The tendency of earnings estimates to fall

Charles Brown CharlesB at CNCL.ci.detroit.mi.us
Fri Apr 6 07:09:24 PDT 2001


I put back in the fuller thread context of Doug's question below so that my answer can be understood

CB


>>> SAckerman at FAIR.org 04/03/01 04:50PM >>>

Doug Henwood wrote:


> U.S. corporate profitability peaked in late 96/early 97, and has been
> flat-to-down since. It makes you wonder where the alleged
> productivity boom is paying off.
. Well it paid off in the NIPA statistics, didn't it? Output per worker zoomed. So why didn't it show up in the profit rate? Accounting-wise, wouldn't it have to be because the output/capital ratio (aka "capital productivity) stagnated? Is that consistent with the data?

Charles wrote:

CB: In Marx's terms, the tendency of the rate of profit to fall is because the rate of profit is :

rate of profit = surplus value/ (constant capital + variable capital).

so

rate of profit = (s/v) /( 1 + c/v)

so if productivity goes up because of introduction of new technology raising the technical composition of capital, to the extent that rise in technical composition is reflected in a rising of the value composition ( i.e. the ratio of c to v ), the rate of profit will fall

Now , Doug asks:

So why did it rise from 1982 to 1996? And why hasn't it fallen in the EU? Am I just not tweaking the numbers properly to achieve the theoretically desired result?

(((((((((

CB: I wouldn't mind thinking about this more precisely in terms of actual numbers in the periods mentioned, but a snap answer, is of course "counteracting influences" or whatever the term is.

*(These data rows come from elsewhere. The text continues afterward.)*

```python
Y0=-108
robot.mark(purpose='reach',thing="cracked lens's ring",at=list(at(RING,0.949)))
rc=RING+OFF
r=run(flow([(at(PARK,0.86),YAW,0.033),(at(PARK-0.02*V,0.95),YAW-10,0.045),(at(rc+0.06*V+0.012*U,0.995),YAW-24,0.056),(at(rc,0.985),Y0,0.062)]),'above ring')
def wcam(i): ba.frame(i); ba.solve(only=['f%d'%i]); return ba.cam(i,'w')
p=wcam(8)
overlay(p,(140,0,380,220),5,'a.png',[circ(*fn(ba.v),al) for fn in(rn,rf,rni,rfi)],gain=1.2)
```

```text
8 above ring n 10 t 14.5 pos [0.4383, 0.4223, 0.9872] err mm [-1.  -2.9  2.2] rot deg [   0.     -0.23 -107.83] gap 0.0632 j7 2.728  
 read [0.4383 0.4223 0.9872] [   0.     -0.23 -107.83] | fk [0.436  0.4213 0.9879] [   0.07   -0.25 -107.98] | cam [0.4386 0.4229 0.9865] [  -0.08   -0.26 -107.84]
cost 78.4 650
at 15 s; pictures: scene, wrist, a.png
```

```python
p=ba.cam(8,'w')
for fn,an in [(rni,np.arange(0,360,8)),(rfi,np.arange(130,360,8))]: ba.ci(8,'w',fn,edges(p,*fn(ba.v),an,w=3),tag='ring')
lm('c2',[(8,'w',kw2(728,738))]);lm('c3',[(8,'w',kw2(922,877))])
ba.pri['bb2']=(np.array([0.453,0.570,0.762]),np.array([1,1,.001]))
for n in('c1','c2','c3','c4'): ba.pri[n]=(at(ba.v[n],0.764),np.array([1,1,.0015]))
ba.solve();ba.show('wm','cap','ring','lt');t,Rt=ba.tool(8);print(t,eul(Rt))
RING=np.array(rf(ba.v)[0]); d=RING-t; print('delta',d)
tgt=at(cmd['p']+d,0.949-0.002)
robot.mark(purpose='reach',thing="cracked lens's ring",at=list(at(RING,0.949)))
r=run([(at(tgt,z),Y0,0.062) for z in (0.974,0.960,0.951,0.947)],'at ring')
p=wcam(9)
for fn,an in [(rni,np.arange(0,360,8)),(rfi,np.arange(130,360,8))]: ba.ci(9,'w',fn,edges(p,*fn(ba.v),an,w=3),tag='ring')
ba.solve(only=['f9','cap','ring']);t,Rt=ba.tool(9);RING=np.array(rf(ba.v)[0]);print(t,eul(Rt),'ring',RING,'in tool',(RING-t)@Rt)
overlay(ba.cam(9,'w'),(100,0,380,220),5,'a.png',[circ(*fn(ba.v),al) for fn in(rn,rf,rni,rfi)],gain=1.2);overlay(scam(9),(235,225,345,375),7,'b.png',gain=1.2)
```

( Above I was commenting specifically on the fact that a " productivity boom", that is an increase in constant capital relative to variable capital, of new more productive or efficient machines, where "more productive" means more unit commodities produced per workperson hour, that a productivity boom would not be a reason to expect profit rates to go up, but to expect them to go down; this is the basic contradiction Marx explicates here: the bourgeoisie's drive to constantly revolutionize the instruments of production has a tendency to cause the rate of profit to fall because surplus value is derived from human labor, not from the means and instruments of production. So, reducing the number of human worker hours necessary to make a commodity ( increasing productivity) reduces the input of the source of surplus value)

This is the law of the tendency of the rate of profit to fall, and , according to Rudy Fichtenbaum, the law consists of the tendency of the rate of the profit to fall, and the counteracting influences, which counteracting influences , when they predominate , cause the rate of profit to rise. The counteracting influences are such things as capitalist success in the class struggle in driving down wages below the value of their labor power, economies of constant capital at the expense of the workers' health and lives, foreign trade. Here it is in the table of contents of Vol III of Cap. "1) Increasing Intensity of Exploitation ( Overtime and "Speedup"), 2) Depression of wages below the value of labour-power, 3) Cheapening the Elements of Constant Capital , 4) Relative over-population ( and the reserved army of the unemployed) 5) foreign trade ,6) The increase of stock capital ( that ought be of interest to ya; has the stock market "gone up or down " in the period you speak of ? ).

As far as I know , the capitalists are not confined to this list, and are free to think up and carry out new ways to counteract the tendency. The battles lines of the class struggle zig and zag.

I would note that the category of "foreign trade" has expanded enormously since 1883, and particularly with the qualitative shift of export of capital predominating over export of goods in Lenin defined imperialist countries.

So, the law of the tendency of the rate of profit to fall does not state that the rate of profit must or will always and continuously fall. Only that there is an inherent contradictory tendency to the inherent accumulation or profit raising operations of capital - M-C-M', wherein c , v, and s are combined in production to produce more s ,which is the basis for profit.